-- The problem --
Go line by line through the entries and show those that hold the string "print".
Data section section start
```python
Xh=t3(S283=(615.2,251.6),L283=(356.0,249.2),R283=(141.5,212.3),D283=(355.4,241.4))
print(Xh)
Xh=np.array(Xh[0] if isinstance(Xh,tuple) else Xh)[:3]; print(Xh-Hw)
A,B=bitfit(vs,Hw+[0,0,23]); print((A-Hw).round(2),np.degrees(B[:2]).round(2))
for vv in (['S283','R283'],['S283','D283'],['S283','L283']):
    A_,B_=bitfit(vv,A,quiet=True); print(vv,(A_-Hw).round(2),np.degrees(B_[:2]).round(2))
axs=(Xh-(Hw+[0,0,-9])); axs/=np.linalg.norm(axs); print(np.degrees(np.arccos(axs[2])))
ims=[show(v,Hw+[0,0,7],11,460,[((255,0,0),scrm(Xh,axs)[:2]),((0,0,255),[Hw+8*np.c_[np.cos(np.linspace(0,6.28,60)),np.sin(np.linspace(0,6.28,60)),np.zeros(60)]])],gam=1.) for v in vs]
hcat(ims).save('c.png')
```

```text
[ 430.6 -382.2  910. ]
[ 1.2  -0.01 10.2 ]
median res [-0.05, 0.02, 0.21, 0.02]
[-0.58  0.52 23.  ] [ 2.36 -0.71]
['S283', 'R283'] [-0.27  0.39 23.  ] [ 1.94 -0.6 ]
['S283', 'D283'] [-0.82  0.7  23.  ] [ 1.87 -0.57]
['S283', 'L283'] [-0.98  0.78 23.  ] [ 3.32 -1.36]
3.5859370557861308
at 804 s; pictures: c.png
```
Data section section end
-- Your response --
print(Xh)
Xh=np.array(Xh[0] if isinstance(Xh,tuple) else Xh)[:3]; print(Xh-Hw)
A,B=bitfit(vs,Hw+[0,0,23]); print((A-Hw).round(2),np.degrees(B[:2]).round(2))
    A_,B_=bitfit(vv,A,quiet=True); print(vv,(A_-Hw).round(2),np.degrees(B_[:2]).round(2))
axs=(Xh-(Hw+[0,0,-9])); axs/=np.linalg.norm(axs); print(np.degrees(np.arccos(axs[2])))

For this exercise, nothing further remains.